El Berlín de 1936 está lleno de cafés, de teatros, y se transforma al atardecer en una ciudad con glamour, llena de vida y de color. La ciudad que alberga los Juegos Olímpicos hace gala de una apertura y de una modernidad que la convierten en la capital del mundo durante aquellas semanas, o al menos esa es la imagen que reciben los que la visitan de paso y quienes están atentos a los Juegos desde el exterior.
Leyendo Berlín, 1936, de Oliver Hilmes, una de las cosas que se comprenden a primera vista es cómo los Juegos Olímpicos berlineses no fueron los primeros de la era moderna, pero sí marcarían la entrada en época contemporánea de la competición, a pesar de su posterior interrupción por la Segunda Guerra Mundial. Sobre todo en cuanto a repercusión y a imagen. El poderoso aparato promocional del Tercer Reich se preocupó de que así fuera, dando una difusión al evento hasta entonces desconocida. Los mejores medios técnicos, los últimos avances en equipos de filmación y de retransmisión, todo con la intención de contar cada detalle, incluso aquello que no cuadraba especialmente con la política del nazismo, como los cuatro oros de Jesse Owens.
Diplomáticos y atletas se cruzan con artistas y con los más renombrados personajes del régimen en las páginas de Oliver Hilmes. Berlín, 1936 reconstruye la historia de aquellos Juegos pero sobre todo el sinfín de historias alrededor, la mayoría de las cuales tenían solamente una relación tangencial con las olimpiadas. Los celos de Joseph Goebbels, ministro de propaganda, hacia Leni Riefenstahl, la cineasta encargada de la magna película oficial del evento que contaba con carta blanca incluso por encima del propio Goebbels; el desprecio de Hitler hacia los miembros del COI, a quienes llamaba directores de “un circo de pulgas”; y una en la que se detiene especialmente el autor, la de Thomas Wolfe, el novelista, que pasa aquellos días en la ciudad invitado por Rowohlt, su editor, y al que leemos reflexionar (a través de citas literales de sus diarios) sobre las diferencias que encuentra entre la aparentemente próspera nación germana y sus decadentes Estados Unidos. En el recorrido de Wolfe encontramos un resumen bastante acertado de este texto, la fascinación inicial del escritor ante la grandeza del nazismo y de los Juegos termina en desencanto final, al darse de bruces con la realidad escondida detrás de aquel decorado olímpico.
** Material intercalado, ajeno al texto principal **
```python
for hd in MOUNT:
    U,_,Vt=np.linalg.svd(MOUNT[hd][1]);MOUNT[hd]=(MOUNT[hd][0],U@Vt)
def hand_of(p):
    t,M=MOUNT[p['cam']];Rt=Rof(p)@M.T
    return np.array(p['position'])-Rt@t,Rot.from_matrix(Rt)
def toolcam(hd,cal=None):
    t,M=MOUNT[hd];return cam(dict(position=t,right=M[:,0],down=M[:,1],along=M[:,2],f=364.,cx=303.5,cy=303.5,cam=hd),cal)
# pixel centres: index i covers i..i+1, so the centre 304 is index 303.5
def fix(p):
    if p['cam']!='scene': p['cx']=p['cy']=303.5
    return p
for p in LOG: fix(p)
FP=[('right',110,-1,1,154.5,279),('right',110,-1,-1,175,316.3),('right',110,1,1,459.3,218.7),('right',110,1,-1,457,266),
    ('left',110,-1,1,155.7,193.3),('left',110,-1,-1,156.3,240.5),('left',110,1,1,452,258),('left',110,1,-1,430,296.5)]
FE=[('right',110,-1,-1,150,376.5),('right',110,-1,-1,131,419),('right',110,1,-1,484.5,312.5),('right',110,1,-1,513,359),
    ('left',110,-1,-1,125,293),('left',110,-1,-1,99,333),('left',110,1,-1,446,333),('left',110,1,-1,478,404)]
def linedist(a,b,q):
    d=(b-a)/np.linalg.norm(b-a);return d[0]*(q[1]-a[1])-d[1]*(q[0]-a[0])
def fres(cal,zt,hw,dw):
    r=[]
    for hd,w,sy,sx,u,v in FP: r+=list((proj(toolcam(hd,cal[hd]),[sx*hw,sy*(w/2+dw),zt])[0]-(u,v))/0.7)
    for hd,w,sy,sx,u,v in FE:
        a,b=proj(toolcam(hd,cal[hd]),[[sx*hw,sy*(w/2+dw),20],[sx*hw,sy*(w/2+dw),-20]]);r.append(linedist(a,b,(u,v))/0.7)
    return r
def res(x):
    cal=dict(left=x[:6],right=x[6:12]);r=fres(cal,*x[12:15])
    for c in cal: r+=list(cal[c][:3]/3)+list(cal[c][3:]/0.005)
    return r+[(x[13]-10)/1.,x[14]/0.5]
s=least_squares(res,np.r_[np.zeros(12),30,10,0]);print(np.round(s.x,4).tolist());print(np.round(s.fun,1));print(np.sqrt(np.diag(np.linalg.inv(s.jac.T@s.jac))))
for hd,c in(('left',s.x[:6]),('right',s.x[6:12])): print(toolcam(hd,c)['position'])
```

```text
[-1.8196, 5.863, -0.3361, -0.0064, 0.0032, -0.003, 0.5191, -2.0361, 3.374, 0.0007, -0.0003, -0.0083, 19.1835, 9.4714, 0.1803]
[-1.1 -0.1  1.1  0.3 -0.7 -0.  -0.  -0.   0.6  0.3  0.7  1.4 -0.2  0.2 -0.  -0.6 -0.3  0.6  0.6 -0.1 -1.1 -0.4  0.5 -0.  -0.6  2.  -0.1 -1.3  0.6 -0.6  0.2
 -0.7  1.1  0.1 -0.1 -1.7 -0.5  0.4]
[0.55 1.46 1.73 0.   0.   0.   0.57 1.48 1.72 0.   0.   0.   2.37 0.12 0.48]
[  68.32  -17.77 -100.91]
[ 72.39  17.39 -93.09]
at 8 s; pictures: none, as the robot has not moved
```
Porque frente al oropel de las medallas y de la vida nocturna, Hilmes va intercalando los informes policiales sobre los judíos represaliados y los exiliados, las notas internas de los servicios secretos destinadas al control de la población durante los Juegos, los numerosos suicidios (casi nunca consignados como tales de manera oficial) y, como punto culminante de toda aquella contradicción, los trabajos para la construcción del campo de concentración de Sachsenhausen.
Dieciséis capítulos, uno por cada día de los Juegos, conforman este libro, abrumador por momentos, con una cantidad infinita de fuentes, siempre de primera mano. Se diría que Oliver Hilmes anota en él hasta el más mínimo vuelo de una mosca sobre el Berlín de aquellos días. El pronóstico del tiempo de cada jornada, cada detención policial, las identificaciones, hasta la más insignificante multa. Quizá ello mismo pueda llevar a un poco de cansancio al lector y provocar hastío en algunas páginas. Más allá de eso, y sin caer en la simpleza de decir que “se lee como una novela”, Berlín, 1936 es un relato fiel, equilibrado y tremendamente bien documentado de los Juegos Olímpicos del nazismo, una guía con bastantes claves para comprender tanto lo que vendría después como, sobre todo, su contraste con lo que se dejaba atrás en aquel momento.